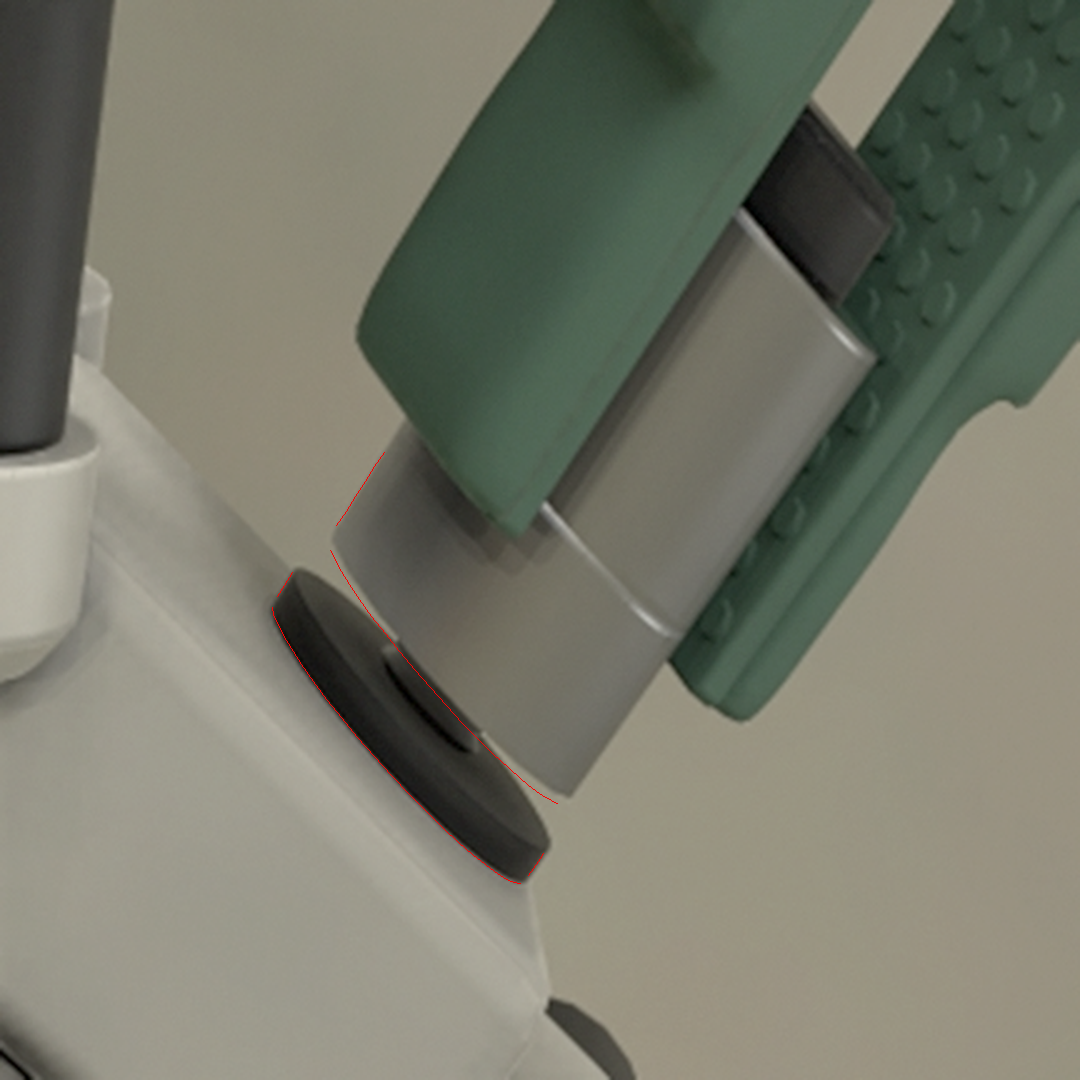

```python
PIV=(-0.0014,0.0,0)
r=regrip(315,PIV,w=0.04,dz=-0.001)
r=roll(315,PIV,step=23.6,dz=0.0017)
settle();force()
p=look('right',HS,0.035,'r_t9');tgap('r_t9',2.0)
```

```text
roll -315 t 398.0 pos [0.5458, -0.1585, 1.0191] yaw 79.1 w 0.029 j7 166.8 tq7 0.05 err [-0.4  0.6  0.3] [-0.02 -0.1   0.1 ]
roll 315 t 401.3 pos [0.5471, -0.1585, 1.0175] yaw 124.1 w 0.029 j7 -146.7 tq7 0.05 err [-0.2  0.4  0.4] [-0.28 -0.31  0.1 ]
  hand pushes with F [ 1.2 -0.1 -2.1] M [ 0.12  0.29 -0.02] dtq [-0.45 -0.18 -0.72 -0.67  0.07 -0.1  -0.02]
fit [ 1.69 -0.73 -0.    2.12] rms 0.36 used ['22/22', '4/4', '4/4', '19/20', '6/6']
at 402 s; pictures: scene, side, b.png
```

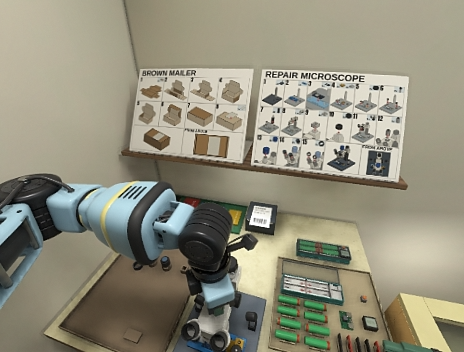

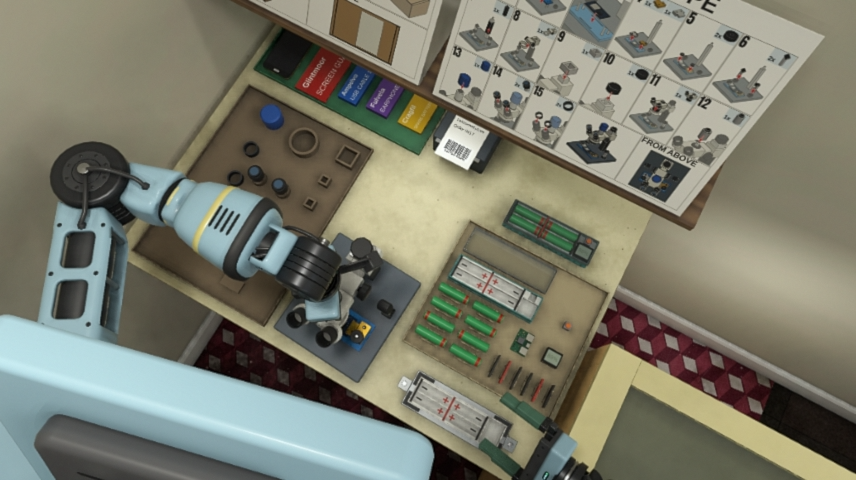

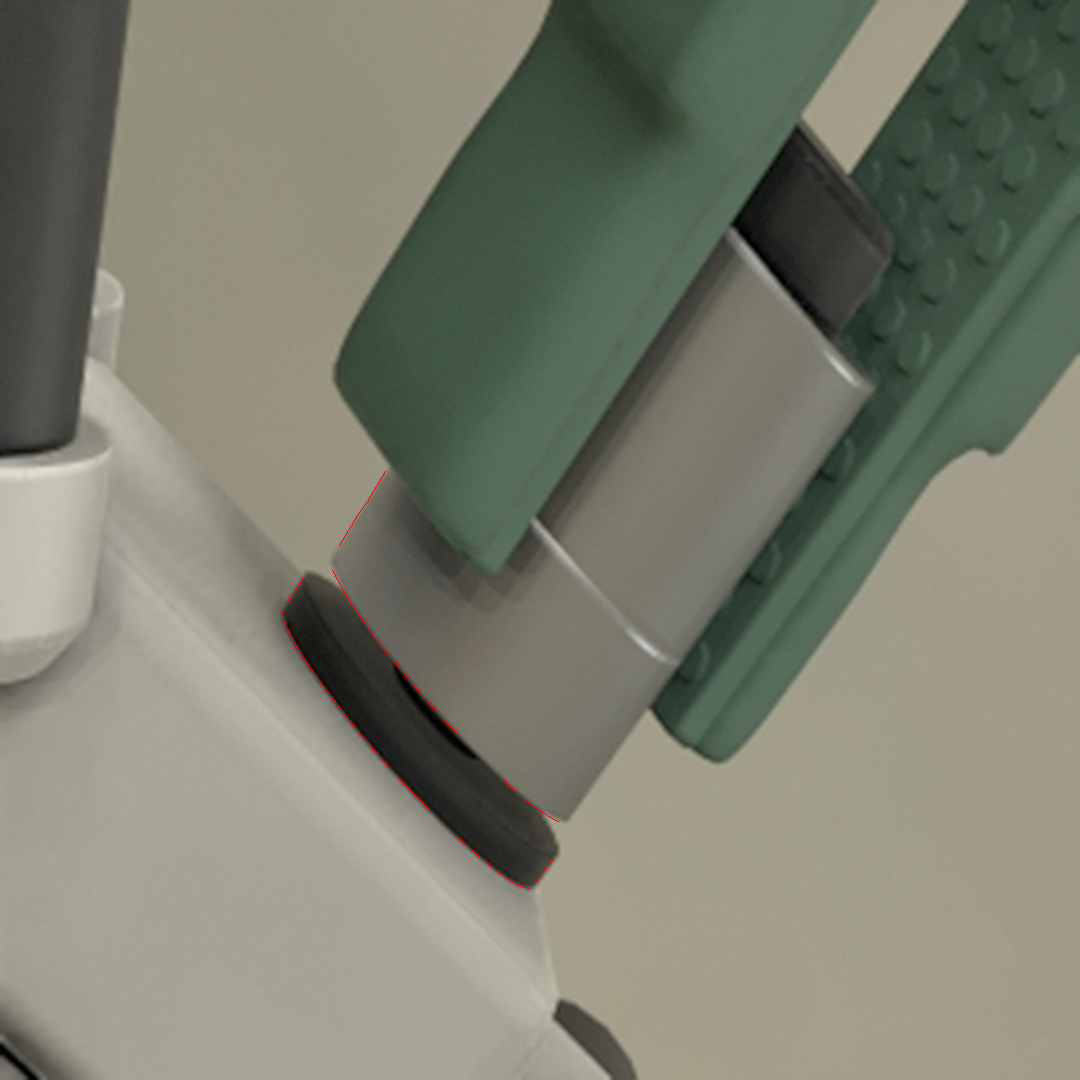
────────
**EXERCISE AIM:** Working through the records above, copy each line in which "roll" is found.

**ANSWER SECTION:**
r=roll(315,PIV,step=23.6,dz=0.0017)
roll -315 t 398.0 pos [0.5458, -0.1585, 1.0191] yaw 79.1 w 0.029 j7 166.8 tq7 0.05 err [-0.4  0.6  0.3] [-0.02 -0.1   0.1 ]
roll 315 t 401.3 pos [0.5471, -0.1585, 1.0175] yaw 124.1 w 0.029 j7 -146.7 tq7 0.05 err [-0.2  0.4  0.4] [-0.28 -0.31  0.1 ]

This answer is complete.